The depression seems (after a mere 36 or so hours) to have been aced by the Zoloft, though my anxiety appears in somewhat sharper focus by contrast, undiminished (though not increased.) There is still that slight fuzzy-headedness, that latent "slowness" I was told to expect and recognized on day 1. I forget the exact term Christine used to describe the effect -- perhaps it was "detachment," or something similar. There's that too. But I recognize the possibility that the anxiety could still blow it out of the water.

Things that concern me about the pill:

- The possibility of weight gain. From what I've read, this has at least as much to do with changes in eating habits as with changes in metabolism, and I know already how my caloric intake affects my weight stability. I suggested to my husband that he be prepared to see me, maybe both of us, cutting back on calories again. Today's yummy dinner notwithstanding. Restlessness probably translates into increased snacking for some people; I'm familiar with that pitfall regardless, so I'm hoping to apply the same old willpower to avoid problems with my weight.
- The possibility of decreased focus and/or creativity. This is a complaint aired to me some years ago by a friend who has long used Zoloft, off and on. I've never forgotten it. She is a different kind of depressed, the can't-get-out-of-bed, suicidal thoughts kind, so I'm hoping both she and I can get around the continued possibility of this side effect.
- The possibility of being "changed" in some substantive, identity-oriented way. This is the toughest fear to pin down. Ostensibly one takes anti-depressants to in fact change one's habits and responses. But I like myself just fine (except when the moods grip me and I don't.) I don't want to give up any part of myself, just treat the parts that don't cooperate -- but the doctor was very cautious around this subject in our conversation.

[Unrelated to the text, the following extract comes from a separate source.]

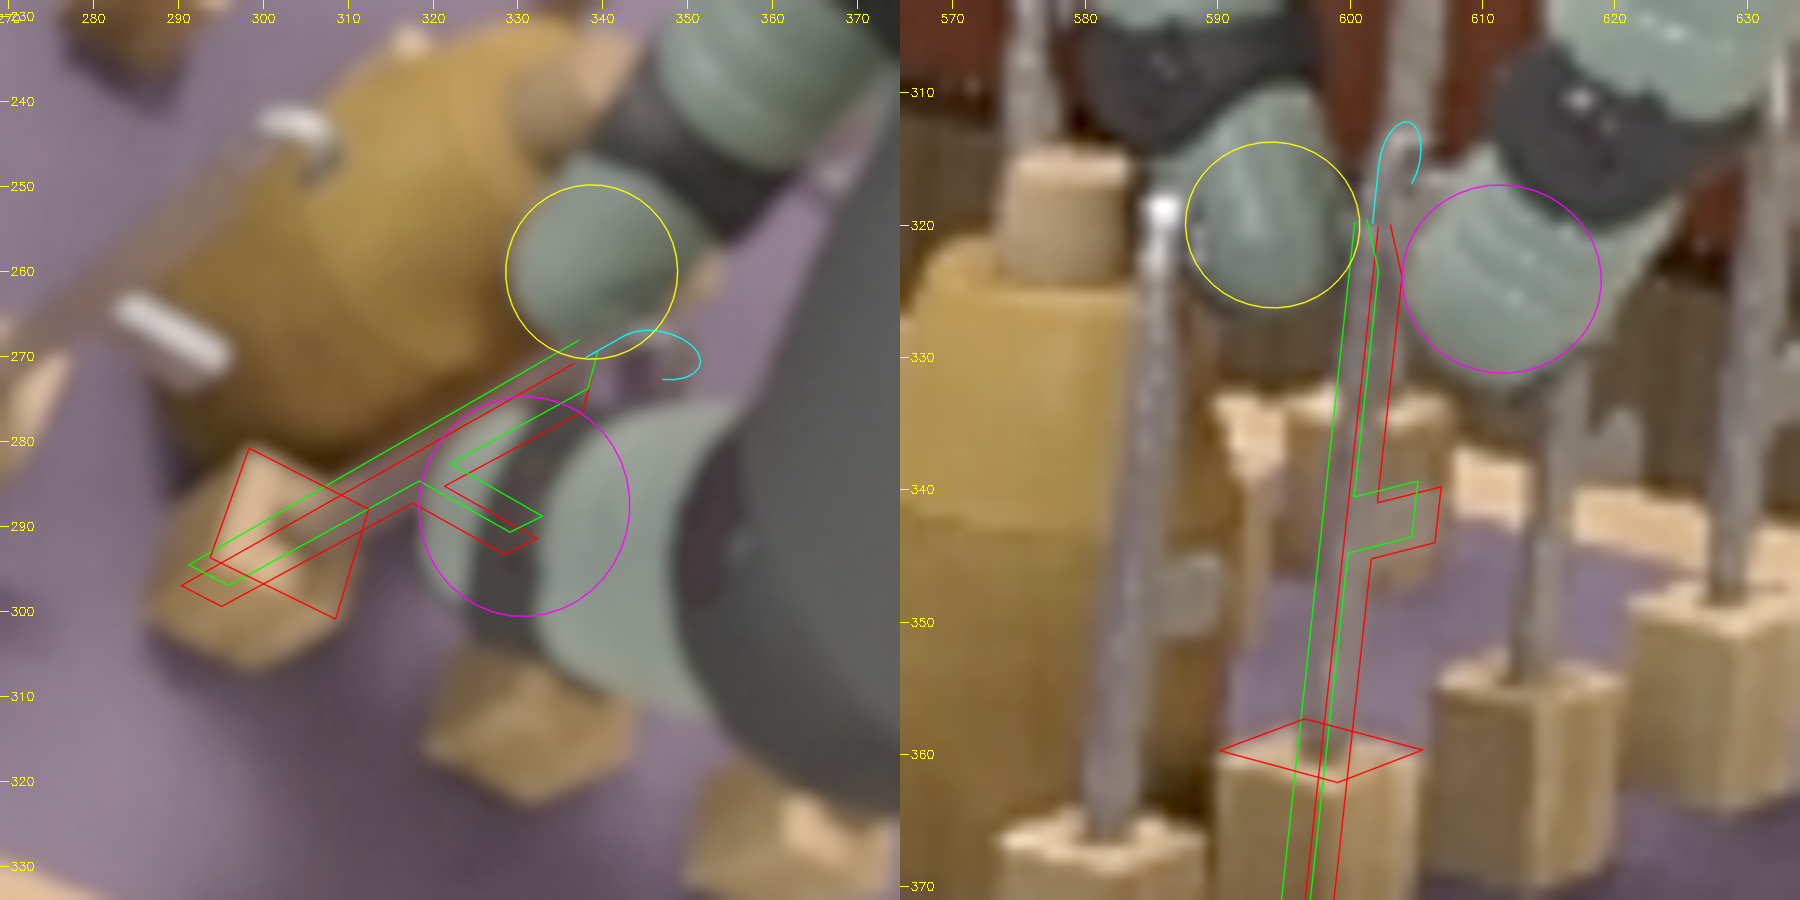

There may be more to add, but I've gone from itchy back to tired again, and tomorrow's lucidity may depend on tonight's bedtime. I'm nervous about the class I'm teaching tomorrow night -- not sure how much is being left up to me, versus the person who thought up the project in the first place, and I'm therefore unsure how much I need to prepare. I pray that comes off well. It's going to be a busy work week, and I pray too that I can handle it effectively.

Saturday, February 13, 2010

day 1 on Zoloft

So, after losing several hours of sleep last night in the usual manner, I started my Zoloft this morning. "The" Zoloft, I don't want to seem too attached to it. I'm worried about it -- I hate pills, hate the idea of dealing with all the side effects I've heard so much about over the years. I sincerely hope this phase won't last more than a year.

I was diagnosed first with generalized anxiety disorder, and then PTSD, years ago. I've learned a number of mostly-reliable coping mechanisms, and my condition is not nearly as intrusive as that of some people. I know what sets me off, and for the most part I'm able to manage my life so that anxiety only intrudes on my daily function in predictable and manageable ways.

The depression that has settled on me over the past year has been more difficult to handle -- I don't have a means of addressing it, apart from exercise during that part of the year when I like to be outdoors. (I'm not keen on winter activities, apart from shoveling, so November through March is low-activity for me. This year I lost my bike time a month or more early, due to my son starting kindergarten --- but I have a plan for dealing with that next school year.) Gradually every aspect of my life has been sucked into the void -- a growing sense of helplessness and confusion, and despair. I find myself in tears for no reason, in the middle of the night, or the middle of the afternoon. I just can't find my bearings.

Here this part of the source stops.